WHOSE GARDEN WAS THIS

Whose garden was this, it must have been lovely.
Did it have flowers?
I've seen pictures of flowers.
And I'd love to have smelled one.

Whose river was this, you say it ran freely.
Blue was its color.
And I've seen blue in some pictures.
And I'd love to have been there.

Tell me again I need to know.
The forest had trees, the meadows were green.
The oceans were blue and birds really flew.
Can you swear that it's true.

Whose grey sky was this?
 Or was it a blue one?
You say there were breezes.
I've heard records of breezes.
And I'd love to have felt one.

Tell me again I need to know.
The forest had trees, the meadows were green.
The oceans were blue and birds really flew.
Can you swear that it's true.

Whose garden was this, it must have been lovely.
Did it have flowers?
I've seen pictures of flowers.
And I'd love to have smelled one.

Tell me again I need to know.
Tell me again I need to know.
Tell me again I need to know.
Tell me again I need to know.

Words and music by Tom Paxton.

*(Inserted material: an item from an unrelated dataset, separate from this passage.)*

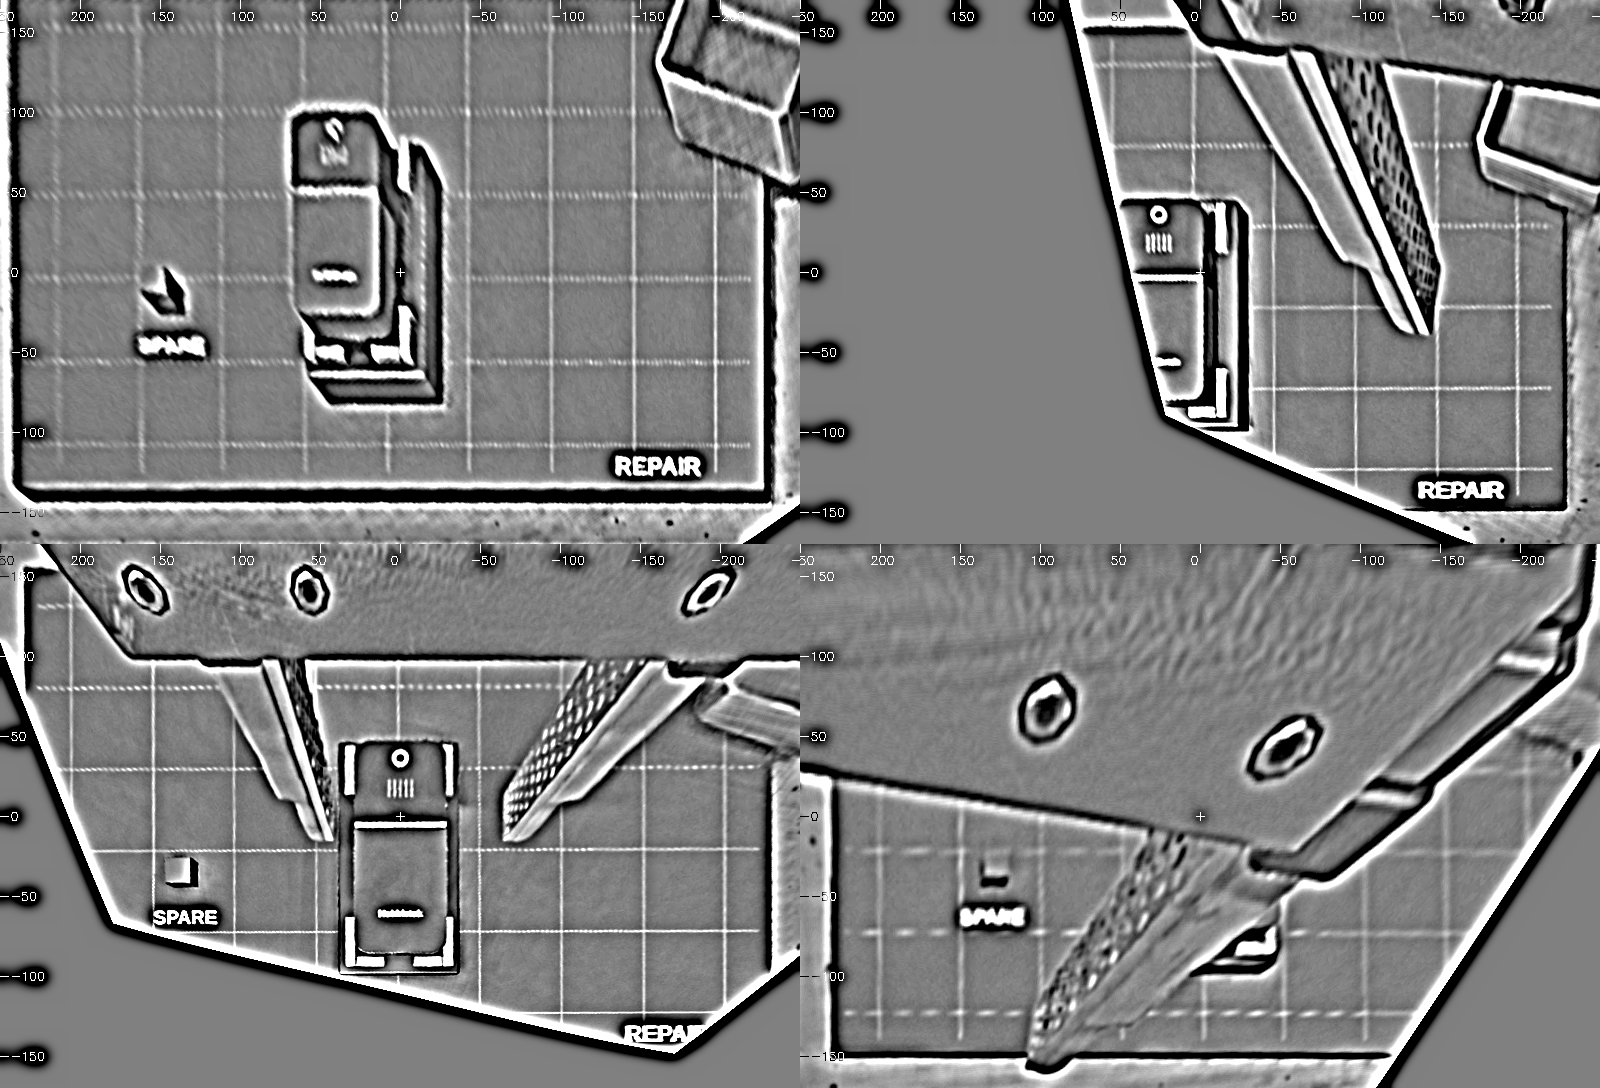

Covered by John Denver about 1970

I don’t really know what to make of these lyrics. But listening John Denver sing this song is enough to break your heart.  

Is this a nightmare of now or the far future? God/dess knows we have enough nightmares in our own time. The dates suggest the song is pre EPA era. And here we have a concerted effort to gut the EPA. Supposedly this will create jobs. I’ve even run across comments that take the stand that given a choice between jobs and the environment, the environment comes dead last. And you can’t get through to them. If we destroy the environment the jobs aren’t going to matter very much.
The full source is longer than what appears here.